Morning market commentary

Publication Date & Time
April 21, 2026 8:26 AM

•Meanwhile in markets, fear is nowhere to be found even as the Iran truce *officially* expires at midnight (01:00 CET) and with a second round of talks in Islamabad still up in the air;

•According to the BBC correspondent in Tehran, a second round of talks is more likely to take place than not. Tehran had to make its point by dragging its feet on talks and tie a second round to the US lifting its own blockade of the Strait of Hormuz, so the Beeb says. Note that reports yesterday mentioned that the Iranians will send a delegation to Pakistan. However, it was not clear if the delegation has real negotiating powers or if they travel to Islamabad out of courtesy for the hosts, the Pakistanis;

•If you take remarks by Iranian officials at face value, the US blockade must be lifted first before any serious discussions on a peace deal can take place. Now, an armchair geopolitical expert such as yours truly can easily come up with a face-saving way of lifting the blockage: by allowing some ships through out of courtesy;

•Meanwhile, President Trump boasted that he will go back to bombing stuff if the cease fire expires.
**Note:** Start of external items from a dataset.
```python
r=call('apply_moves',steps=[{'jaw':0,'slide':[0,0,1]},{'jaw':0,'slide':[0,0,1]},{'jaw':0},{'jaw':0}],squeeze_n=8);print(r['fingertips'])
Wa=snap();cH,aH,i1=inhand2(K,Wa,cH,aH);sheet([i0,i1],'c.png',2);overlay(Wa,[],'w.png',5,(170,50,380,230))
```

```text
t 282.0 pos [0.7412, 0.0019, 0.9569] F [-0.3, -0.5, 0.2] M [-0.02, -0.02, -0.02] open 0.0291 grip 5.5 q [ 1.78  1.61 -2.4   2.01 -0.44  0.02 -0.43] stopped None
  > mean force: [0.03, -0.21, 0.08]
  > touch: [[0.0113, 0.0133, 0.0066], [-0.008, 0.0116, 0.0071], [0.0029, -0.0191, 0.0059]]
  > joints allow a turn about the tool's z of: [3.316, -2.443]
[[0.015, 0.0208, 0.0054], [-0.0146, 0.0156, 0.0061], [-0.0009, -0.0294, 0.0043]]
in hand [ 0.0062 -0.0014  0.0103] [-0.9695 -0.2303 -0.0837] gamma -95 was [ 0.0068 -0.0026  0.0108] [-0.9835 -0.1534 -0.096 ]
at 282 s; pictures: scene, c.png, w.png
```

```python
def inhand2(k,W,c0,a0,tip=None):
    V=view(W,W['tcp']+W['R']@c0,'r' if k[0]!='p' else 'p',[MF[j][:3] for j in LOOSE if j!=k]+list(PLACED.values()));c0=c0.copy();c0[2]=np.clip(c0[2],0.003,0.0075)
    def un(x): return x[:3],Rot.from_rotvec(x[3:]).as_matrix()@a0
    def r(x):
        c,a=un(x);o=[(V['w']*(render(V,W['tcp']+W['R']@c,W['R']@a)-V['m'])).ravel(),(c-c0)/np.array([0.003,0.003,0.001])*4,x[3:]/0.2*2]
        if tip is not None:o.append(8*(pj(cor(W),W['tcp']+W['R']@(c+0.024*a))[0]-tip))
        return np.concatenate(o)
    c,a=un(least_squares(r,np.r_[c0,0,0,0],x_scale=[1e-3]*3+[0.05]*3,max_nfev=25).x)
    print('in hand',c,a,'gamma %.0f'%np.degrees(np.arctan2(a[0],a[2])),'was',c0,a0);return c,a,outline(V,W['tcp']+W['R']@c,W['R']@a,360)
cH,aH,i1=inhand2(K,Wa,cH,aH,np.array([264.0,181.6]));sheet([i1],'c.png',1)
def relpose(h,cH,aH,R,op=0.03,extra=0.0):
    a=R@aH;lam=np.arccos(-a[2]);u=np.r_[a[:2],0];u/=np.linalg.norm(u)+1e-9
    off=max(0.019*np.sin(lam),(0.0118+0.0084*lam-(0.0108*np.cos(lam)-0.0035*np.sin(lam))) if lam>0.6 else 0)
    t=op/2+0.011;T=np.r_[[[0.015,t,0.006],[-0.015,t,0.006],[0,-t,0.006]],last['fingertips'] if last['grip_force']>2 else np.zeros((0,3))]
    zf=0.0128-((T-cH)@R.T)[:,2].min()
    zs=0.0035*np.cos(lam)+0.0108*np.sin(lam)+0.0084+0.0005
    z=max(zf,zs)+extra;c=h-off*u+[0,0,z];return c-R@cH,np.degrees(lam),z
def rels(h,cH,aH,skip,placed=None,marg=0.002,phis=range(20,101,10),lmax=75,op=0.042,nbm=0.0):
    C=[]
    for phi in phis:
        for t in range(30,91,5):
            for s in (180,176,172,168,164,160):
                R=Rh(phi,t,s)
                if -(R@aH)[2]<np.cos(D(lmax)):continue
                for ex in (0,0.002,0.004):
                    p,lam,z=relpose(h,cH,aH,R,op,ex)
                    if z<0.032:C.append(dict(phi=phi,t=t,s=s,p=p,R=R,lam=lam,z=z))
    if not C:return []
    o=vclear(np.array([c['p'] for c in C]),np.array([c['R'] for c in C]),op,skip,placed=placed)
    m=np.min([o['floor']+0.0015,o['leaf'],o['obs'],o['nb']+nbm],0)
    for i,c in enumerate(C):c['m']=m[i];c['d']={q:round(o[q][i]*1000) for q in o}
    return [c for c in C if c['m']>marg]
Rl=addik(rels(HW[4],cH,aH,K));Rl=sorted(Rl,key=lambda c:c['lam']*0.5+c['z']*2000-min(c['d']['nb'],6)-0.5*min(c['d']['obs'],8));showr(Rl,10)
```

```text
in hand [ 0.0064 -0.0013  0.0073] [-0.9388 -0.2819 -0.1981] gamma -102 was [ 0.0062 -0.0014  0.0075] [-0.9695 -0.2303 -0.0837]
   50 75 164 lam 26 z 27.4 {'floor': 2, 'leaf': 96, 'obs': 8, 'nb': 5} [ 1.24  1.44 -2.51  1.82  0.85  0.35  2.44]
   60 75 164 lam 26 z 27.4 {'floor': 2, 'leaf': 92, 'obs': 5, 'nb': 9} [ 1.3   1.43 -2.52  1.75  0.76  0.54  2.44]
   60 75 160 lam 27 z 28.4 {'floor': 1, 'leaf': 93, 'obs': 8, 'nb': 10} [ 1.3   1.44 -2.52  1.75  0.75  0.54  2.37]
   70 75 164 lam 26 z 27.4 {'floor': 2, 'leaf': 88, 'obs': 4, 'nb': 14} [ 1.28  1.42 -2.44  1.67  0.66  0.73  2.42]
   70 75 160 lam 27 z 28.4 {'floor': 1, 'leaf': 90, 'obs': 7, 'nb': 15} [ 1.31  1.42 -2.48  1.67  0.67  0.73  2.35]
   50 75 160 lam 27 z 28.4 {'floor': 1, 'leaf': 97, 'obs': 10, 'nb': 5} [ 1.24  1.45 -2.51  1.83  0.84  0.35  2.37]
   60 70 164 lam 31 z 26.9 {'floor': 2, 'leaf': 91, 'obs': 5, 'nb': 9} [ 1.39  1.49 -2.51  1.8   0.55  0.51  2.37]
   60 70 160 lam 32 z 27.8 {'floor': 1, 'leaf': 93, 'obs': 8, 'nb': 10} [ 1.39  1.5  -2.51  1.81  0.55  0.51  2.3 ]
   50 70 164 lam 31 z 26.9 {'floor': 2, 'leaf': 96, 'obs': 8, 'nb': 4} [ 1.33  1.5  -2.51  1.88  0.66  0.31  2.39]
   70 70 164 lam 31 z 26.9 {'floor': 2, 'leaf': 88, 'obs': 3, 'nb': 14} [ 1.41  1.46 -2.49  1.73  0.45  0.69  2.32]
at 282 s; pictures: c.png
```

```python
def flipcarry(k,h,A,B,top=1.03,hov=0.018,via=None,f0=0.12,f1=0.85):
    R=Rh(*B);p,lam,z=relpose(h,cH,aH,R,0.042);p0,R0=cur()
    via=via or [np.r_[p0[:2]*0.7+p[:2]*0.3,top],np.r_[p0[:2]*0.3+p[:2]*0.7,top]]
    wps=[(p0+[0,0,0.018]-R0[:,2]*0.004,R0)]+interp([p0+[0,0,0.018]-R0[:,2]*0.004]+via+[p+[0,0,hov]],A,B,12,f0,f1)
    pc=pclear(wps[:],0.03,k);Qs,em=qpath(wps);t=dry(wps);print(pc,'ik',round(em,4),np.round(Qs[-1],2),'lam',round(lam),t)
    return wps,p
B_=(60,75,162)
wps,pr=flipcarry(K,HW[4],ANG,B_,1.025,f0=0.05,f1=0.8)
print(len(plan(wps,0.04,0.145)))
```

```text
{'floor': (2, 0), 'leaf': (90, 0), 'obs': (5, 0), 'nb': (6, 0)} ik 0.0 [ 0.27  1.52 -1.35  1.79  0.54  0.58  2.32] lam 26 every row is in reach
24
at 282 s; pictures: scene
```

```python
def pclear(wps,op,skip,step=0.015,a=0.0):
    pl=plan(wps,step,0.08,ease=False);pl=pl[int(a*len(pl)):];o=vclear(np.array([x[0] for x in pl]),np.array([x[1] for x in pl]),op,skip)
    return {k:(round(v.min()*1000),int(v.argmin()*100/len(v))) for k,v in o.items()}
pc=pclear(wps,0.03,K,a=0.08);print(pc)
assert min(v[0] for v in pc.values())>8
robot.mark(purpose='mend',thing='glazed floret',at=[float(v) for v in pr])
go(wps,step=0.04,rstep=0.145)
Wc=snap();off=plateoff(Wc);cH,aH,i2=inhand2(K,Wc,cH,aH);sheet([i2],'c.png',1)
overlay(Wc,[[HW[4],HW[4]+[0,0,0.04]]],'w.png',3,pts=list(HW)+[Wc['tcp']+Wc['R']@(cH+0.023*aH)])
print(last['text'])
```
There’s credibility to Trump’s threat in the sense that there’s now a third carrier positioned in the region. Predictably, the Iranians made similar threats (new weapons, cards up their sleeves, and whatnot). But what I think is most telling is that Trump quietly shifted the truce expiration deadline to Wednesday evening Washington time. Which allows for another day of back-and-forth signaling between the Americans and the Iranians to come up with a face-saving formula for those second round talks to take place;

•Turning to some market commentary, Asian equities are up modestly this morning while S&P 500 futures are grinding higher. US Treasury yields are rock steady, having erased about half of the truce rally declines. Brent crude oil prices aren’t moving much either, with the nearest-dated future hoovering around $95 a barrel. European natgas future prices are grinding lower and we’re much closer to the pre-war levels than the March panic highs. In FX, the broad dollar is steady and in the major crosses we don’t see much in the way of movement either. Of note is CHF strength versus the Greenback. At 0.78, we’re near the lowest level in a month or so;

•Overnight, ECB President Lagarde hit the wires, joining the chorus of ECB-speakers calling for a hold and a ‘taking stock’ meeting in Frankfurt next week;

•Keep an eye on Romanian bonds, which have underperformed because of the domestic political turmoil. The government of PM Bolojan is about to collapse, which would spell trouble for the austerity drive that had underpinned the rally in the country’s eurobonds. Remember that the budget calls for a headline deficit of about six percent of GDP this year, down from around eight percent last year;

•And speaking of budgets, wire reports mentioned that Italy forecasts its headline deficit to print under three percent of GDP this year despite the gloomy growth outlook. With ECB rate hike pricing having eased, peripheral spreads have retraced much of their recent widening;

•Looking ahead, we have a calendar full of ECB-speakers, who are now by and large on the same page as far as the April meeting is concerned: a hold. Other events include Kevin Warsh’s confirmation hearing as the next Fed Chairman. On the data docket we find US retail sales. Finally, we will be watching Iran headlines, of course. Pay specific attention to VP Vance’s travel plans. If he wants to arrive in Islamabad in time for meeting the Iranians tomorrow – it’s a 16-hour flight from Washington – he must leave this morning local time (Eastern Time).